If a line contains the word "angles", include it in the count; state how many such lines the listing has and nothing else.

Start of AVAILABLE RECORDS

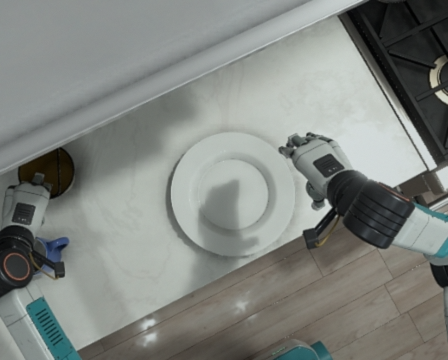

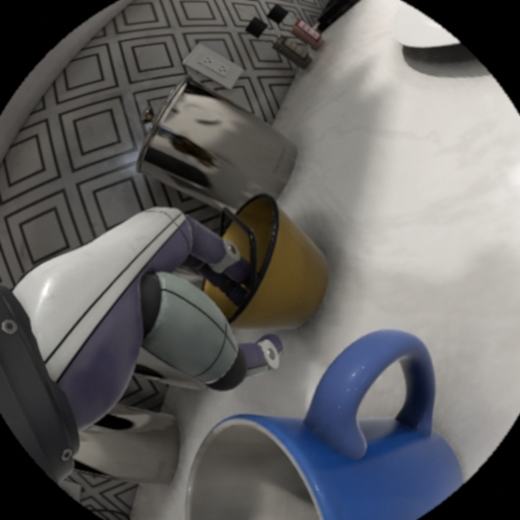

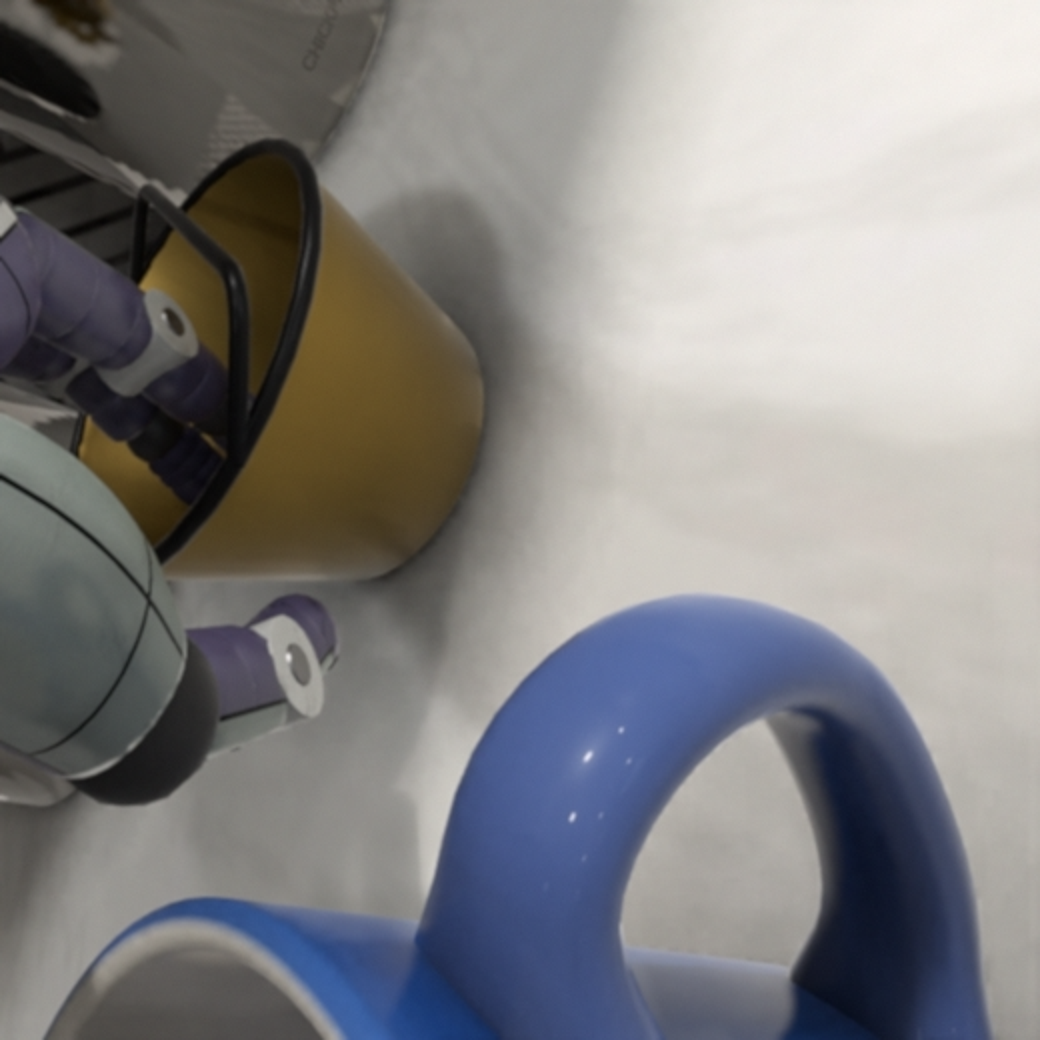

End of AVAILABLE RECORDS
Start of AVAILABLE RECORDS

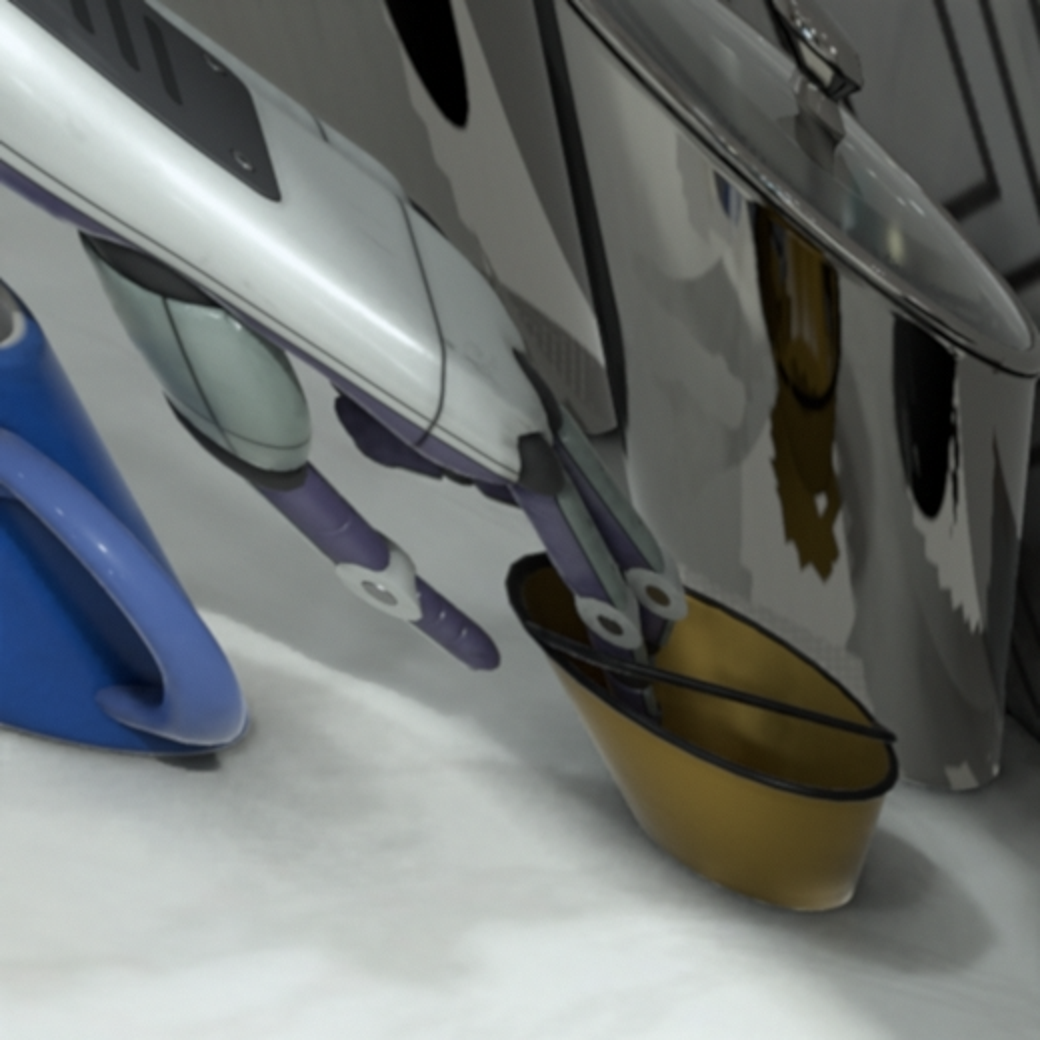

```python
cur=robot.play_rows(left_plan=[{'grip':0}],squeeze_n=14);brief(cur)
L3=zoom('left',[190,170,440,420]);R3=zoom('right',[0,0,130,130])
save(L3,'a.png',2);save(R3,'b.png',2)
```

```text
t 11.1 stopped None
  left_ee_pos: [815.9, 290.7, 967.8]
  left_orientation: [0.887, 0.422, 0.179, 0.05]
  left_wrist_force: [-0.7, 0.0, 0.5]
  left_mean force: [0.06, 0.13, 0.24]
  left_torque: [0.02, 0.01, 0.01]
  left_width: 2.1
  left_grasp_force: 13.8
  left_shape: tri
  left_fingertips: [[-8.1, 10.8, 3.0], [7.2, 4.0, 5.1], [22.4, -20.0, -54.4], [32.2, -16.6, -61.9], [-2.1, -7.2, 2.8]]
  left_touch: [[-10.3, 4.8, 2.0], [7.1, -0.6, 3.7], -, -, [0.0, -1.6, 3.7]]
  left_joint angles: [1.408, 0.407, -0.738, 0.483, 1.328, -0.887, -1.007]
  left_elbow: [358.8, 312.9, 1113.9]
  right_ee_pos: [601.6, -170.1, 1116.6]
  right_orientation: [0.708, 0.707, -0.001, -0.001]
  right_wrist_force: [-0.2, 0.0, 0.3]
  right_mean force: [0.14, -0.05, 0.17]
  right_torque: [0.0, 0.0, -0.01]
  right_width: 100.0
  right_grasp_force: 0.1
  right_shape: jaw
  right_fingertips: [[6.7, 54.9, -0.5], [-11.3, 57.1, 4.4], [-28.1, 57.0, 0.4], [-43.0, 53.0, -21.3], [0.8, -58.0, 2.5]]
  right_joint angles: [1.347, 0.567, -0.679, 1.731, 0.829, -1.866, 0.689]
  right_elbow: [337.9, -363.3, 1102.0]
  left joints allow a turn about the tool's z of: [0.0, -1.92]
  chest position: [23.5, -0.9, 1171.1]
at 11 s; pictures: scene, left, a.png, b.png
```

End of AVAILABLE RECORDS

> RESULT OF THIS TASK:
2